Jay-Z might be feeling the fatigue of living up to his legacy. His new album was much-hyped (who didn’t get a little teary-eyed listening to Jay talk about Blue in the Samsung commercial?) but once the tracks started landing the buzz started to sting.
The Post’s pop music critic, Chris Richards, describes the Jigga Man’s new disc as:
“…one of Jay-Z’s blandest offerings. Over 16 joylessly professional tracks, our hero laces up his sneakers for his bazillion-thousandth victory lap around the hip-hop universe. There’s no mood, no verve, no vision to this music. It’s the sound of champagne being sprayed around an empty locker room.”
He cites some of the worst offenders of the album as “Tom Ford” and “Nickels and Dimes” (songs may contain NSFW language):
“He name-drops convicted D.C. gangster Wayne “Silk” Perry on a song named after fashion designer Tom Ford.”
“The last wheel falls off during the album’s final cut, “Nickels and Dimes.” After coughing up a weak Lady Gaga pun — “Taking food out my little monster’s mouth/That’ll drive me gaga” — and rekindling a weird media beef with 86-year-old Harry Belafonte, he closes the album by insulting the listeners who made him a superstar: ‘Y’all not worthy/Sometimes I feel like y’all don’t deserve me.'”
So how did we get here? Did his most recent endeavors hint at the failure that is “Magna Carta” all along?
HOV as a mentor: 2011’s “Watch the Throne” concert, Jay-Z solidified his influence on the game and his status as mentor. Richards praised Jay-Z’s command of the stage, saying:
There is, of course, an even greater creative symmetry in this partnership…. Jay-Z played the workmanlike mentor, dressed in a black Yankees cap and cargo pants. West was the rambunctious pupil, sporting a black leather kilt, looking like the coolest man on Earth. And while Jay-Z’s easy rapport with the audience often made the concert feel like it was his alone, it would be foolish to ignore how big a role West has played in keeping this man relevant.

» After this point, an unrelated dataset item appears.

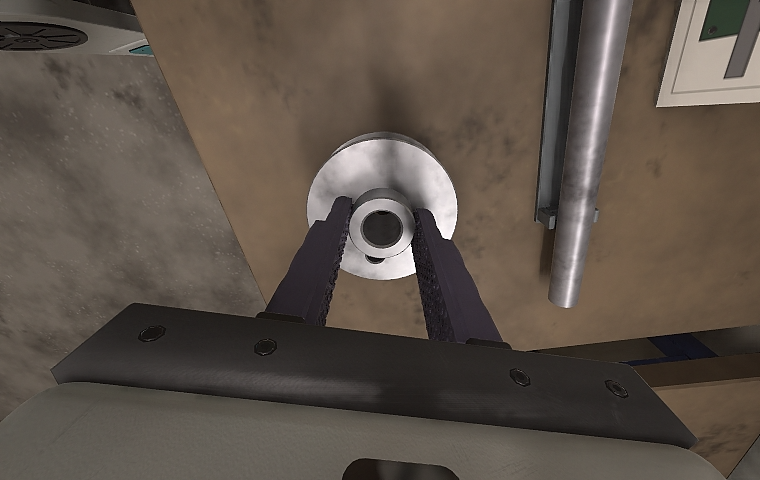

S.Carter as collaborator: “Watch The Throne” was a “galactically hyped collaboration” with Kanye West that proved Jay-Z has 99 problems but money, cars and jewels no longer make the list.
Those expecting a disastrous ego clash will have to wait for Congress to reconvene — or until Jay-Z and West hit the road together this fall. Here, the duo volley between the contemplative and the petulant, dreaming contorted American dreams in which your worth is defined by your Rolex, your tenacity, your Warhol collection, your desire, the cars in your garage and the chips on your shoulder. Over the course of 16 tracks, rebellion is consistently tempered with gluttony — the two dissonant spirits that make this country great.
Jay can’t repeat the past: Richards cited “The Blueprint 3” as the “…first full-scale disaster of his career.” (Throw your hands up if you forgot there even was a “Blueprint 3”?)
… a collection devoid of the mega-jams we expect from hip-hop’s undisputed alpha male. Instead, we suffer lyrics that suggest a new credo: Shrug that dirt off your shoulder.
The rap game? He’s over it. Hip-hop’s next generation? Yawn. The haters? Pffft. They say it’s lonely at the top, but for Jay-Z, it’s just incredibly boring. After 13 years of thrilling auto-hagiography, the man sounds fed up not only with hip-hop but with himself.
But not everyone was unimpressed with “Magna Carta.” Ellen Grossman — remember her? — the woman who sat next to Jay-Z on the R train? She praises the the album for making her want to use her limited dance skills to bop along. But she also admits she can’t hear the lyrics, so…
“Because of my hearing problems, I had a little trouble understanding the words, but I got it. I got the beat and I got the energy… Because I wasn’t hearing the words exactly, I think that he was talking about possessions and objects. I got that kind of stuff. And it was wonderful.”